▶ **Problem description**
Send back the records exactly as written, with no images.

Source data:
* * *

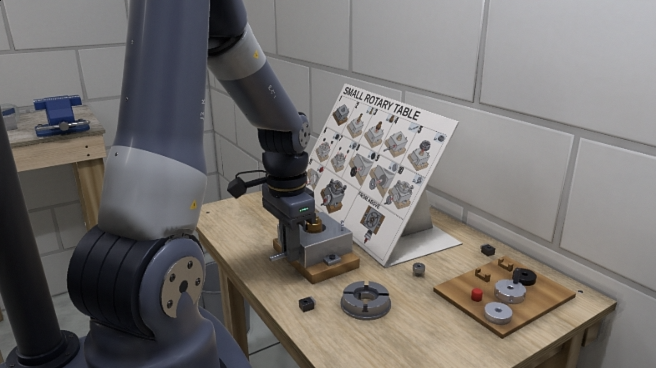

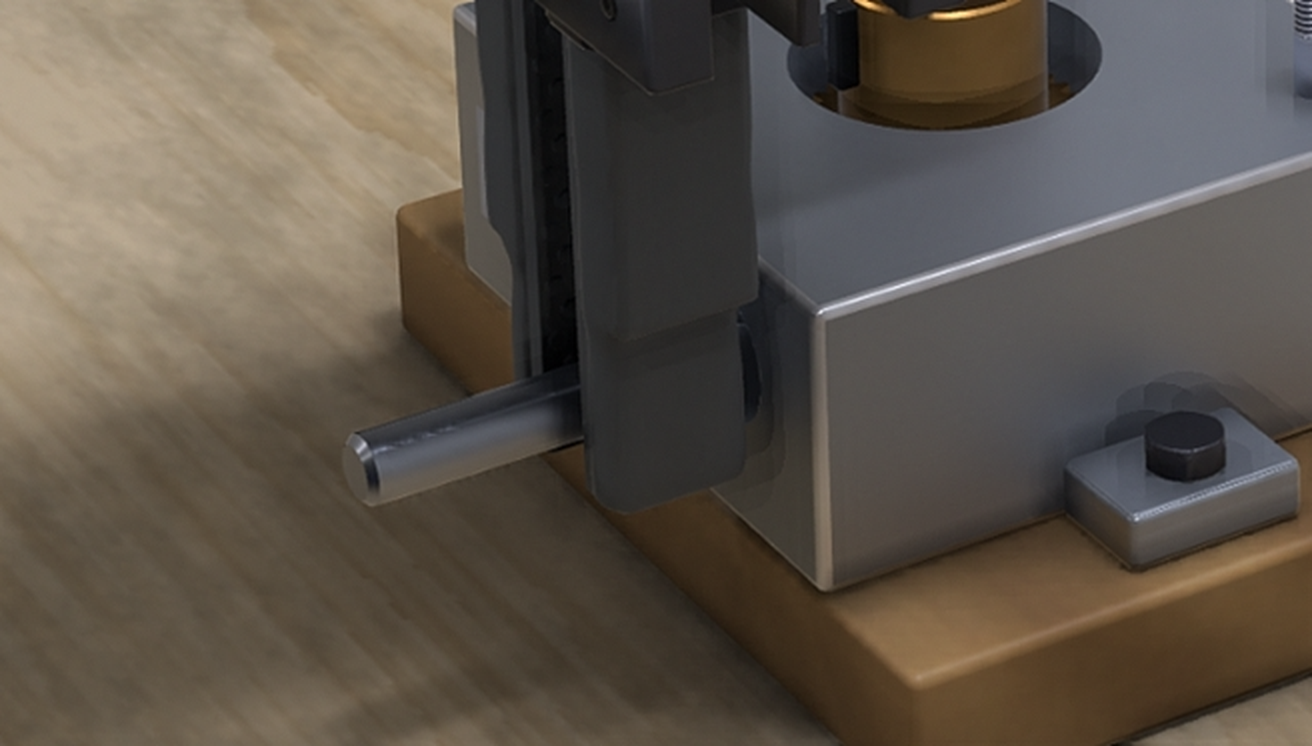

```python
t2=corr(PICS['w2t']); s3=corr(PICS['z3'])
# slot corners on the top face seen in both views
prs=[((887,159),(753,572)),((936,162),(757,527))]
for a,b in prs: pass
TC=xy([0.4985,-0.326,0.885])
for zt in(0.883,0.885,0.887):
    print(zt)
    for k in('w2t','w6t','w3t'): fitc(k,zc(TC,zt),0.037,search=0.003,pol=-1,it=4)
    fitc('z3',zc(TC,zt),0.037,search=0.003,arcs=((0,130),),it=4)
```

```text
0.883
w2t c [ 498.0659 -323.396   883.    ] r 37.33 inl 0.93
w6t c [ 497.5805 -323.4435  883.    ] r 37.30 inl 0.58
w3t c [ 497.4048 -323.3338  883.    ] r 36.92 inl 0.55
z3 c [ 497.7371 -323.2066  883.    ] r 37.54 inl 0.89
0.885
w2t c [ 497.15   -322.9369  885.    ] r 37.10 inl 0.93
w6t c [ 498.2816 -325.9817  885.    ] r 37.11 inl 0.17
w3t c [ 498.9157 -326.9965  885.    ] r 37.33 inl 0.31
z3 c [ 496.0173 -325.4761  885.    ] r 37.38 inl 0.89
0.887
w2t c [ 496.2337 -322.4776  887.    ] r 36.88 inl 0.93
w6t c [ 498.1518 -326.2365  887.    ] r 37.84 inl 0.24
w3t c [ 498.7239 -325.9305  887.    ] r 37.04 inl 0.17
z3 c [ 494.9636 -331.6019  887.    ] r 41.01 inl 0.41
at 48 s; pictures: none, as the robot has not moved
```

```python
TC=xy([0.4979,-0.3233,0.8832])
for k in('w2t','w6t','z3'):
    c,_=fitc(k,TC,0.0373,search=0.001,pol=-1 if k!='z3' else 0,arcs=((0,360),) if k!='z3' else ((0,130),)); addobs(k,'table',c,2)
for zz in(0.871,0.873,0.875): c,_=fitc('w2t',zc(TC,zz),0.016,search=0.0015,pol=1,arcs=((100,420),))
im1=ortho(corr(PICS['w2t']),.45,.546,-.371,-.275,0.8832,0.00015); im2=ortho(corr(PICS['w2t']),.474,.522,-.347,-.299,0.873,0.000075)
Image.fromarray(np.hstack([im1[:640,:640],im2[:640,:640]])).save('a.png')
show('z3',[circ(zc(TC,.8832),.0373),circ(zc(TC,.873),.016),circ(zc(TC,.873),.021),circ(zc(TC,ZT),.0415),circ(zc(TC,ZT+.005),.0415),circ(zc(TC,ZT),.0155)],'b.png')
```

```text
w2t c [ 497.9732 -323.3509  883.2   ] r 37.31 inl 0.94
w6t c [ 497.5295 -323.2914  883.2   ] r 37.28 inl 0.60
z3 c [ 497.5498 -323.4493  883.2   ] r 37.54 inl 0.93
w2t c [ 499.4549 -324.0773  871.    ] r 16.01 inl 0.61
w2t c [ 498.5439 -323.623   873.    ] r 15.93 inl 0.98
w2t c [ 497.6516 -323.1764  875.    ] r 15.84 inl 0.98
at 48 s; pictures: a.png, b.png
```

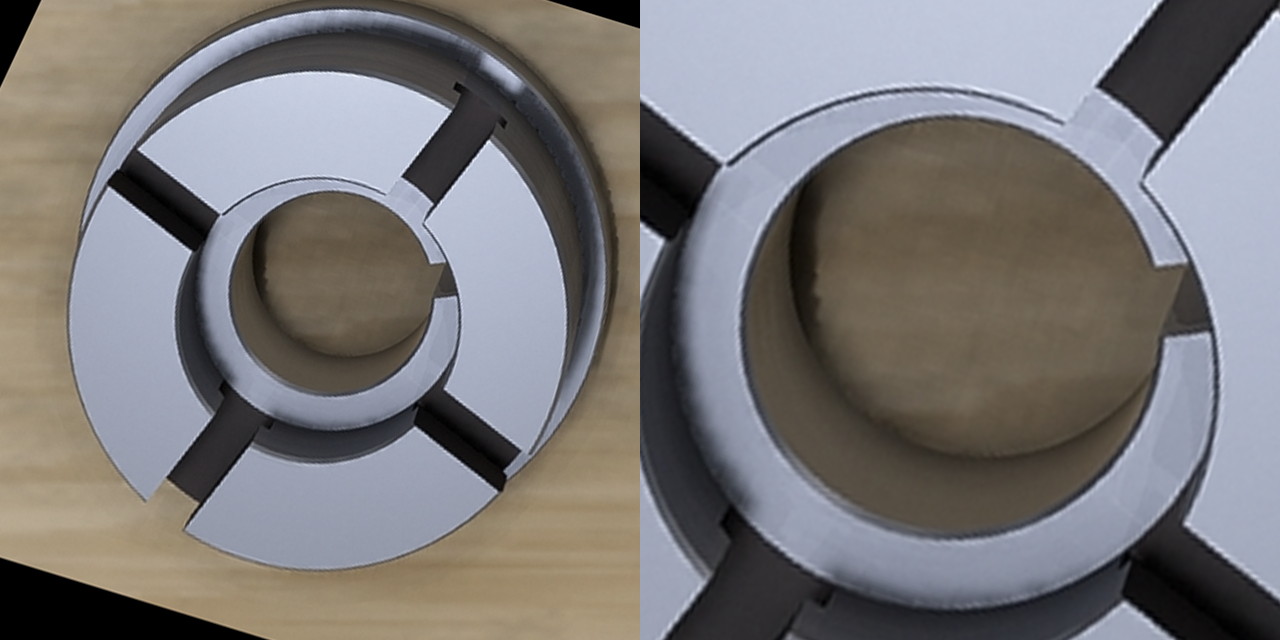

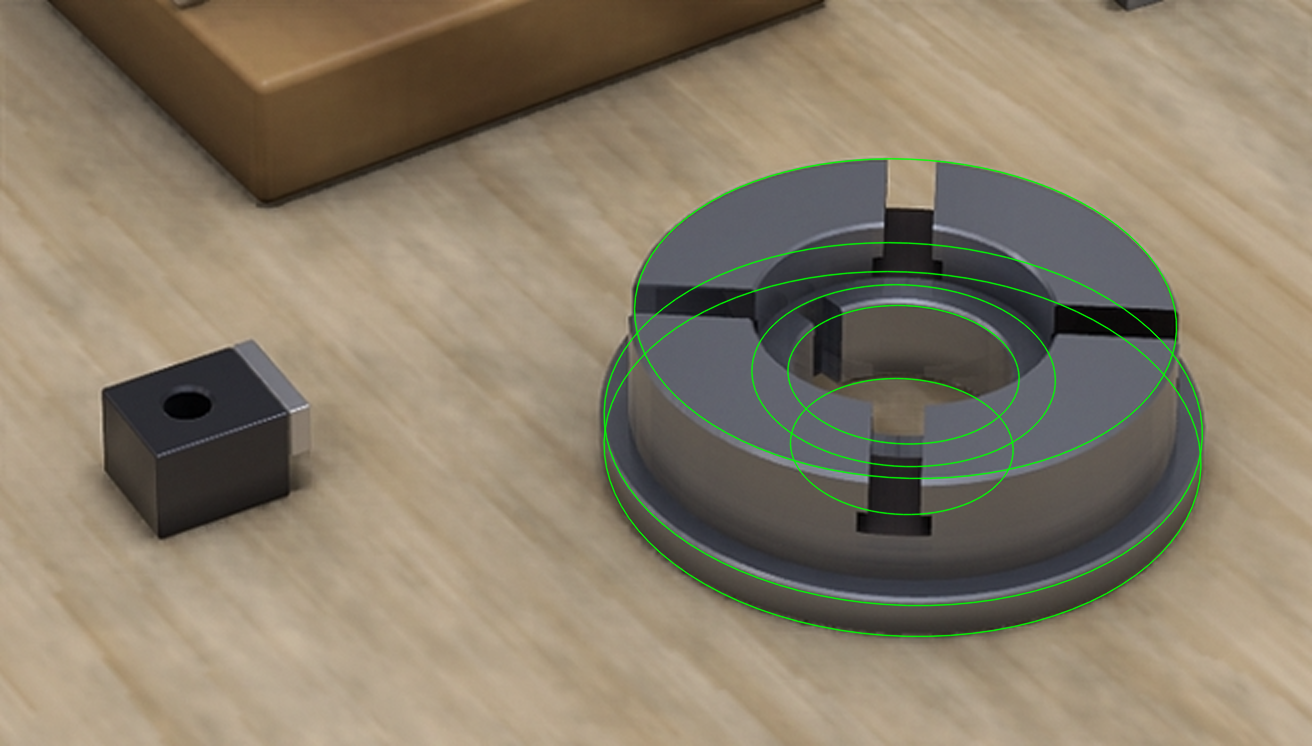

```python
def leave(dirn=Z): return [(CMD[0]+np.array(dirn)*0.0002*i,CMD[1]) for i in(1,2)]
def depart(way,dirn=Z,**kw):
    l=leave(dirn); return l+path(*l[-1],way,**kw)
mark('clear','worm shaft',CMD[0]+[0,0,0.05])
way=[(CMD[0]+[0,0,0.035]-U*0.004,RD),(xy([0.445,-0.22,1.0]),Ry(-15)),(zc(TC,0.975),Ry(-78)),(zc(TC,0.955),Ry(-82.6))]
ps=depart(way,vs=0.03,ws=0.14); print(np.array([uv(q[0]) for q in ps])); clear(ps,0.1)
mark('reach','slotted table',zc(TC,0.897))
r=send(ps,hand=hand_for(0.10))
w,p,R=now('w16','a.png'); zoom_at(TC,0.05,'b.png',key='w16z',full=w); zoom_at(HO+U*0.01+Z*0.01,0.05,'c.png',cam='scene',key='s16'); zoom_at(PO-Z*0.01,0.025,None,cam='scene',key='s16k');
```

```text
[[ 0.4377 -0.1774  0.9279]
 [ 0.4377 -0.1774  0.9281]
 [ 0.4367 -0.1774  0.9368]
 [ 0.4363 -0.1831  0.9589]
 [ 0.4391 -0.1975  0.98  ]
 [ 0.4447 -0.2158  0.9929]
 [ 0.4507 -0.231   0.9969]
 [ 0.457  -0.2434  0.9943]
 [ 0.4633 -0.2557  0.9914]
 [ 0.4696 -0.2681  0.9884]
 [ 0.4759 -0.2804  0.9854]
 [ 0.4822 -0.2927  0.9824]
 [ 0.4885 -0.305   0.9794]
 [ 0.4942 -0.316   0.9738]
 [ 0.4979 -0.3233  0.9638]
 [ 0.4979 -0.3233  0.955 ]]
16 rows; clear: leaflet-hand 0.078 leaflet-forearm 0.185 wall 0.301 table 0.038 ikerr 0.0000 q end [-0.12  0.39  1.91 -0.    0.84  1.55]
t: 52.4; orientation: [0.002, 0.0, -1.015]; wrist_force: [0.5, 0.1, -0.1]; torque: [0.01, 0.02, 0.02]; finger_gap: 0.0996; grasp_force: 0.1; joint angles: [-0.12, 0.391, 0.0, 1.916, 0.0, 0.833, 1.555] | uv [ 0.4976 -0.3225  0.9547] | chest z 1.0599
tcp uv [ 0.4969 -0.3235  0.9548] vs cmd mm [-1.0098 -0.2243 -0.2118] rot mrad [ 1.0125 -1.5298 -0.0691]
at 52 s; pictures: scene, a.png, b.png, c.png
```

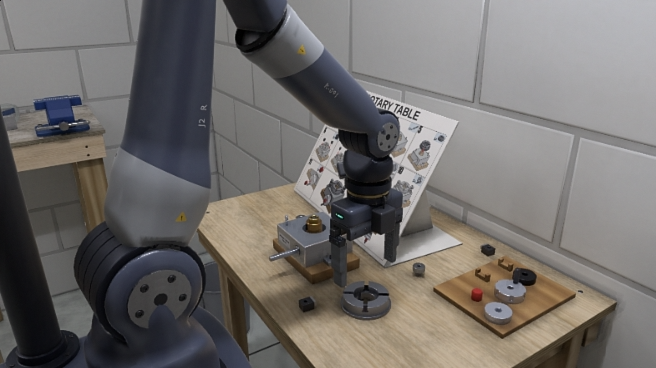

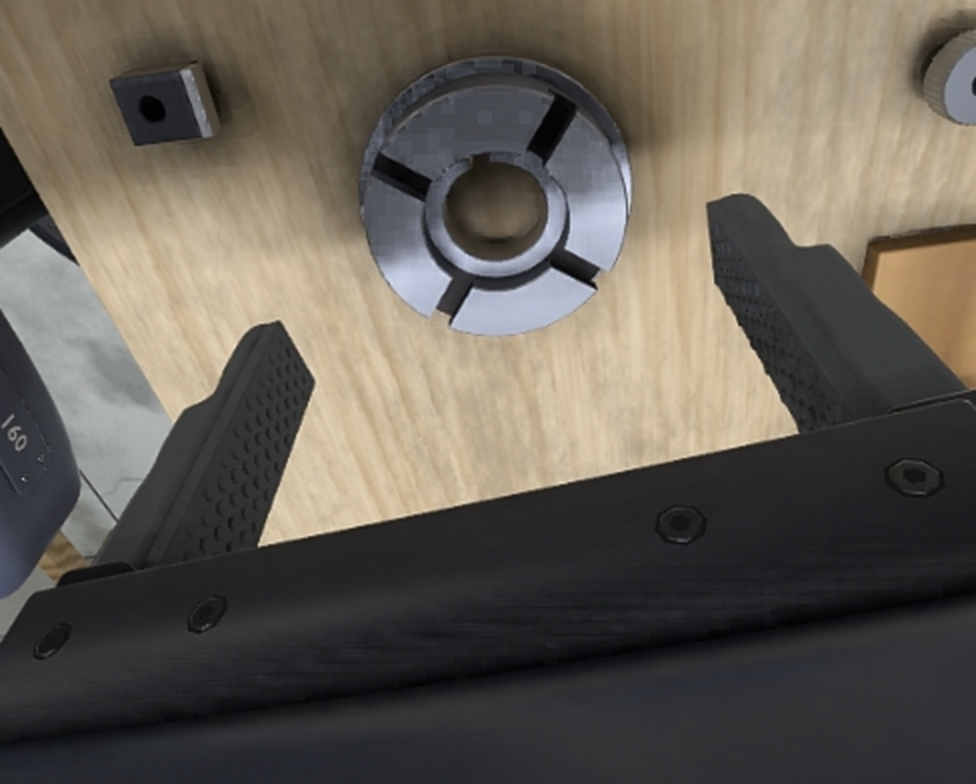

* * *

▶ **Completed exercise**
```python
t2=corr(PICS['w2t']); s3=corr(PICS['z3'])
# slot corners on the top face seen in both views
prs=[((887,159),(753,572)),((936,162),(757,527))]
for a,b in prs: pass
TC=xy([0.4985,-0.326,0.885])
for zt in(0.883,0.885,0.887):
    print(zt)
    for k in('w2t','w6t','w3t'): fitc(k,zc(TC,zt),0.037,search=0.003,pol=-1,it=4)
    fitc('z3',zc(TC,zt),0.037,search=0.003,arcs=((0,130),),it=4)
```

```text
0.883
w2t c [ 498.0659 -323.396   883.    ] r 37.33 inl 0.93
w6t c [ 497.5805 -323.4435  883.    ] r 37.30 inl 0.58
w3t c [ 497.4048 -323.3338  883.    ] r 36.92 inl 0.55
z3 c [ 497.7371 -323.2066  883.    ] r 37.54 inl 0.89
0.885
w2t c [ 497.15   -322.9369  885.    ] r 37.10 inl 0.93
w6t c [ 498.2816 -325.9817  885.    ] r 37.11 inl 0.17
w3t c [ 498.9157 -326.9965  885.    ] r 37.33 inl 0.31
z3 c [ 496.0173 -325.4761  885.    ] r 37.38 inl 0.89
0.887
w2t c [ 496.2337 -322.4776  887.    ] r 36.88 inl 0.93
w6t c [ 498.1518 -326.2365  887.    ] r 37.84 inl 0.24
w3t c [ 498.7239 -325.9305  887.    ] r 37.04 inl 0.17
z3 c [ 494.9636 -331.6019  887.    ] r 41.01 inl 0.41
at 48 s; pictures: none, as the robot has not moved
```

```python
TC=xy([0.4979,-0.3233,0.8832])
for k in('w2t','w6t','z3'):
    c,_=fitc(k,TC,0.0373,search=0.001,pol=-1 if k!='z3' else 0,arcs=((0,360),) if k!='z3' else ((0,130),)); addobs(k,'table',c,2)
for zz in(0.871,0.873,0.875): c,_=fitc('w2t',zc(TC,zz),0.016,search=0.0015,pol=1,arcs=((100,420),))
im1=ortho(corr(PICS['w2t']),.45,.546,-.371,-.275,0.8832,0.00015); im2=ortho(corr(PICS['w2t']),.474,.522,-.347,-.299,0.873,0.000075)
Image.fromarray(np.hstack([im1[:640,:640],im2[:640,:640]])).save('a.png')
show('z3',[circ(zc(TC,.8832),.0373),circ(zc(TC,.873),.016),circ(zc(TC,.873),.021),circ(zc(TC,ZT),.0415),circ(zc(TC,ZT+.005),.0415),circ(zc(TC,ZT),.0155)],'b.png')
```

```text
w2t c [ 497.9732 -323.3509  883.2   ] r 37.31 inl 0.94
w6t c [ 497.5295 -323.2914  883.2   ] r 37.28 inl 0.60
z3 c [ 497.5498 -323.4493  883.2   ] r 37.54 inl 0.93
w2t c [ 499.4549 -324.0773  871.    ] r 16.01 inl 0.61
w2t c [ 498.5439 -323.623   873.    ] r 15.93 inl 0.98
w2t c [ 497.6516 -323.1764  875.    ] r 15.84 inl 0.98
at 48 s; pictures: a.png, b.png
```



```python
def leave(dirn=Z): return [(CMD[0]+np.array(dirn)*0.0002*i,CMD[1]) for i in(1,2)]
def depart(way,dirn=Z,**kw):
    l=leave(dirn); return l+path(*l[-1],way,**kw)
mark('clear','worm shaft',CMD[0]+[0,0,0.05])
way=[(CMD[0]+[0,0,0.035]-U*0.004,RD),(xy([0.445,-0.22,1.0]),Ry(-15)),(zc(TC,0.975),Ry(-78)),(zc(TC,0.955),Ry(-82.6))]
ps=depart(way,vs=0.03,ws=0.14); print(np.array([uv(q[0]) for q in ps])); clear(ps,0.1)
mark('reach','slotted table',zc(TC,0.897))
r=send(ps,hand=hand_for(0.10))
w,p,R=now('w16','a.png'); zoom_at(TC,0.05,'b.png',key='w16z',full=w); zoom_at(HO+U*0.01+Z*0.01,0.05,'c.png',cam='scene',key='s16'); zoom_at(PO-Z*0.01,0.025,None,cam='scene',key='s16k');
```

```text
[[ 0.4377 -0.1774  0.9279]
 [ 0.4377 -0.1774  0.9281]
 [ 0.4367 -0.1774  0.9368]
 [ 0.4363 -0.1831  0.9589]
 [ 0.4391 -0.1975  0.98  ]
 [ 0.4447 -0.2158  0.9929]
 [ 0.4507 -0.231   0.9969]
 [ 0.457  -0.2434  0.9943]
 [ 0.4633 -0.2557  0.9914]
 [ 0.4696 -0.2681  0.9884]
 [ 0.4759 -0.2804  0.9854]
 [ 0.4822 -0.2927  0.9824]
 [ 0.4885 -0.305   0.9794]
 [ 0.4942 -0.316   0.9738]
 [ 0.4979 -0.3233  0.9638]
 [ 0.4979 -0.3233  0.955 ]]
16 rows; clear: leaflet-hand 0.078 leaflet-forearm 0.185 wall 0.301 table 0.038 ikerr 0.0000 q end [-0.12  0.39  1.91 -0.    0.84  1.55]
t: 52.4; orientation: [0.002, 0.0, -1.015]; wrist_force: [0.5, 0.1, -0.1]; torque: [0.01, 0.02, 0.02]; finger_gap: 0.0996; grasp_force: 0.1; joint angles: [-0.12, 0.391, 0.0, 1.916, 0.0, 0.833, 1.555] | uv [ 0.4976 -0.3225  0.9547] | chest z 1.0599
tcp uv [ 0.4969 -0.3235  0.9548] vs cmd mm [-1.0098 -0.2243 -0.2118] rot mrad [ 1.0125 -1.5298 -0.0691]
at 52 s; pictures: scene, a.png, b.png, c.png
```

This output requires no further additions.